The potential for the spread of information technology to all Africans is limitless. The productiveness of the government would increase exponentially. Although creating an infrastructure that could facilitate this widespread of a project is definitely out of reach for many impoverished African countries, baby steps could be taken to start. Maybe just an internet connected computer in every town would be a good start as long as time was allotted to everyone with equal opportunity. Outfitting the government with computer equipment is definitely a feasible goal for all countries that haven’t already done so.
Education is has not been widely available in much of Africa, especially secondary education, which is costly and only recently available (Rotberg, 2006). The history of Africa has been a powerful case against putting uneducated people in positions of great power, examples are those who carried out successful coup attempts and ruled militarily. Two examples of democratic success are Botswana and Mauritius (Rotberg, 2006). Both have established a tradition of free enterprise in their countries while allowing for freedoms of speech and expression and have been a shining example to the members of the African Leadership Council (Rotberg, 2006). This combination has led to satisfaction on the part of the residents of the country and businesses who have invested in them.
There are models for successful democracies in Africa who have characteristics that could be a valuable model to the rest. There are leaders in Africa who have recently come into power that are a breath of fresh air and have a lot to offer the people they govern. The key to producing more such leaders is education.
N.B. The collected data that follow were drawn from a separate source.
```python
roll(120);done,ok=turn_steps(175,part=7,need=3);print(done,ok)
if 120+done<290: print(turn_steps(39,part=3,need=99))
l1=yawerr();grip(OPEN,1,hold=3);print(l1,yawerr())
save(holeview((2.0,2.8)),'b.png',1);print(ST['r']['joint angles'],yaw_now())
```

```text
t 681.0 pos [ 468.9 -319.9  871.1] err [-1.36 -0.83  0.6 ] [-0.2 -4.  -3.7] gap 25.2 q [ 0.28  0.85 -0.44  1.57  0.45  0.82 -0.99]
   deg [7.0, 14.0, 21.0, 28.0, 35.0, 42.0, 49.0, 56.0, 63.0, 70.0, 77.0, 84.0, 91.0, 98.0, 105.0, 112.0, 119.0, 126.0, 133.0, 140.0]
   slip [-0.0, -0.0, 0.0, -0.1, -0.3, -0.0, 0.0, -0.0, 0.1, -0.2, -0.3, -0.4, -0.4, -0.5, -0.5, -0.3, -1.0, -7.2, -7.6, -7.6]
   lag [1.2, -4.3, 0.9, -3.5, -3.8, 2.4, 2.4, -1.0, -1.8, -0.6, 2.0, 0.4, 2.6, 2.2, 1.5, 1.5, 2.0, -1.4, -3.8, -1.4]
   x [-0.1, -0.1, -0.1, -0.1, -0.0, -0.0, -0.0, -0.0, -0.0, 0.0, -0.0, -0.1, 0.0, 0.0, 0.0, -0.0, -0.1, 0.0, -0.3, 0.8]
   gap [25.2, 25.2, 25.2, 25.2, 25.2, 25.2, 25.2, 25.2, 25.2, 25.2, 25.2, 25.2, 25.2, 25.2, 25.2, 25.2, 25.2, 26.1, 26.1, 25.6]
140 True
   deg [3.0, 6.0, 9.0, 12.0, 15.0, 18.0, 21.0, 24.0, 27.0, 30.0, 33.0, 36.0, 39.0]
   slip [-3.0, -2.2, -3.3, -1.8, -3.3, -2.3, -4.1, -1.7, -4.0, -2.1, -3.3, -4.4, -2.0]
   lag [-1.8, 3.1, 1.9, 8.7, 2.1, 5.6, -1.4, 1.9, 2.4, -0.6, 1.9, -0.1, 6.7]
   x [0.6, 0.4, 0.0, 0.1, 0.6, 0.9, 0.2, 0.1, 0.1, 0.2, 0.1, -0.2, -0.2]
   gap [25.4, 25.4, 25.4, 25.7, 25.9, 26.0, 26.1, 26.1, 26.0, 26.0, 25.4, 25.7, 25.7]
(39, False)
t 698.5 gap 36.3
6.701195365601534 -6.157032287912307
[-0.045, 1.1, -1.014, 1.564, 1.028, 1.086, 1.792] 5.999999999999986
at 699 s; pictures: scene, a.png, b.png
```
With help from the Kennedy School, the African Leadership Council was established to afford young Africans interested in public service and those already in positions of leadership an education necessary to be successful for their country and the people that inhabit it (Rotberg, 2006).
As this paper discussed, there are many interferences getting in the way of democracies that work for the people of Africa. The violent past resonates leaving many frustrated people feeling like it is the only way to get a point across. There are an alarming amount of corrupt politicians who are using their positions to benefit themselves and those who are like them instead of the good of the entire nation. As coups contribute to the violence they also create an air of uncertainty that inhibits economic growth and stability. Since Africa is a land of diversity, from the languages spoken to the vast tribes, there is also instability and distrust between the different groups that makes it hard to accept representation from anyone other than a fellow clansman (or woman). Africa also has both ends of the spectrum in the area of women in positions of power. Some countries are very proactive in that area while others have little or no women in politics. Fortunately there are up and coming political leaders that are heading in the right direction, in addition to steps that are being taken to reap the benefits of technology and educate future leaders on what will make their democracies a success. There is hope for democracy in Africa. Education and communication are the keys to their success.